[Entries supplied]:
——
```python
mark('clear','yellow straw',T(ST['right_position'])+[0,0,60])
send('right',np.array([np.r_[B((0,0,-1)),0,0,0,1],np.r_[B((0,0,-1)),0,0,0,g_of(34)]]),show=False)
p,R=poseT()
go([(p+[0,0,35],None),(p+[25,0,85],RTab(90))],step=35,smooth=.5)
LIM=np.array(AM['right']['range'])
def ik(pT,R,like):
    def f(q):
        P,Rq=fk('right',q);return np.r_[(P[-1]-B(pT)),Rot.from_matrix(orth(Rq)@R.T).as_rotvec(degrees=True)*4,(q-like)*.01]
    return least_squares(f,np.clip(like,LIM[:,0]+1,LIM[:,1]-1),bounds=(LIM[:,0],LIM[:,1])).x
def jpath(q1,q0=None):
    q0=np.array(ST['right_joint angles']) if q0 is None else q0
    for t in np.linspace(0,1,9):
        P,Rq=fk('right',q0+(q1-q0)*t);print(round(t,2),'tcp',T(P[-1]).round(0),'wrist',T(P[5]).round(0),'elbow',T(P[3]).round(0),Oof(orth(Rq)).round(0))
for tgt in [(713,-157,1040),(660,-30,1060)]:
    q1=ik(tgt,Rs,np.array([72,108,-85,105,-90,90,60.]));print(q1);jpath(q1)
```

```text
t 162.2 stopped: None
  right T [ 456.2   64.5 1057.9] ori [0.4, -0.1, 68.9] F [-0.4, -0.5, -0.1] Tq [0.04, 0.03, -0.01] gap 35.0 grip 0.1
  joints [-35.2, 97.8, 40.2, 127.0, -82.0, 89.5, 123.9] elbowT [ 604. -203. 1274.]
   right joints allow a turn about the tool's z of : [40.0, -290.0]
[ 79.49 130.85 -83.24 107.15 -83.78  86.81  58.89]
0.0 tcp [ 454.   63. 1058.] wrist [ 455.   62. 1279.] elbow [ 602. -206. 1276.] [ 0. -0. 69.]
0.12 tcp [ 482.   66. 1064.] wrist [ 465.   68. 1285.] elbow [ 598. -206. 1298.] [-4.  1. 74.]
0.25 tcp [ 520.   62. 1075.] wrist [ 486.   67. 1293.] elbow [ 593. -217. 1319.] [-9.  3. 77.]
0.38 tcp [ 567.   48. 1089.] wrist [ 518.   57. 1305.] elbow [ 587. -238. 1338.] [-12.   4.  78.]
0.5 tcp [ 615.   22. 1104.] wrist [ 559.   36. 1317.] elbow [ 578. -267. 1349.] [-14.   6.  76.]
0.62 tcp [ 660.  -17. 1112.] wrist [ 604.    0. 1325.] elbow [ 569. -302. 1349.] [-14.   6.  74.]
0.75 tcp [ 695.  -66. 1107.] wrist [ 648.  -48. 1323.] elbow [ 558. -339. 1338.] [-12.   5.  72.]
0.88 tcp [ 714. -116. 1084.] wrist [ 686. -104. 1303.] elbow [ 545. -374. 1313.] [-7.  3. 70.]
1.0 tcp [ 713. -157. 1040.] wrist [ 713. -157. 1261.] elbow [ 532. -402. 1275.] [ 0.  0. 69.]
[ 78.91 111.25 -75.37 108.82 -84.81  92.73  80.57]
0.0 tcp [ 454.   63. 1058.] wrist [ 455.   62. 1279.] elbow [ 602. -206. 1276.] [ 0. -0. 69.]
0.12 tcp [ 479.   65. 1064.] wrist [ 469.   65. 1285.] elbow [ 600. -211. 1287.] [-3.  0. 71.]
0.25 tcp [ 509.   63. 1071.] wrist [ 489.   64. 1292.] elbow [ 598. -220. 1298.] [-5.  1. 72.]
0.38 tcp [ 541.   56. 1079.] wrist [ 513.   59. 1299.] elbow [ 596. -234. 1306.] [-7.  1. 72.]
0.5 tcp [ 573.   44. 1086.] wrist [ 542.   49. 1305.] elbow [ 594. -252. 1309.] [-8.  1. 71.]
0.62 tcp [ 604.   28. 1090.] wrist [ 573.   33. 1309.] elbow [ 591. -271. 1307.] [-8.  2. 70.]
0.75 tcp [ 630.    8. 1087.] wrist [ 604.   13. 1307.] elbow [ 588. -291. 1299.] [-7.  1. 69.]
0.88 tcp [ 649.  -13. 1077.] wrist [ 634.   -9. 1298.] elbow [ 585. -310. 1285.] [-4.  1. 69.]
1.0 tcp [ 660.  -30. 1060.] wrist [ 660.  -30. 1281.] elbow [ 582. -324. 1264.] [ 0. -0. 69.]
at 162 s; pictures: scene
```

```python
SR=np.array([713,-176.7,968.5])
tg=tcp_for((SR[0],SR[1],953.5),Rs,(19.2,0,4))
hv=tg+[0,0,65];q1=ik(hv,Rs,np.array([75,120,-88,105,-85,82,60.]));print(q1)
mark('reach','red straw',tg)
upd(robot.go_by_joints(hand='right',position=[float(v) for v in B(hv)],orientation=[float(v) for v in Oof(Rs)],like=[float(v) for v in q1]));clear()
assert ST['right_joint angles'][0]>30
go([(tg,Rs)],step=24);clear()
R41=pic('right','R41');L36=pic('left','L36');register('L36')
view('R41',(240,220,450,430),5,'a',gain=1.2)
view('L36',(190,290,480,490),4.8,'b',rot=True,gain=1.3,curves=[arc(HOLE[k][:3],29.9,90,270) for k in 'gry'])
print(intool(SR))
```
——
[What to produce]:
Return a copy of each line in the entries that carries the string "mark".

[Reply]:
mark('clear','yellow straw',T(ST['right_position'])+[0,0,60])
mark('reach','red straw',tg)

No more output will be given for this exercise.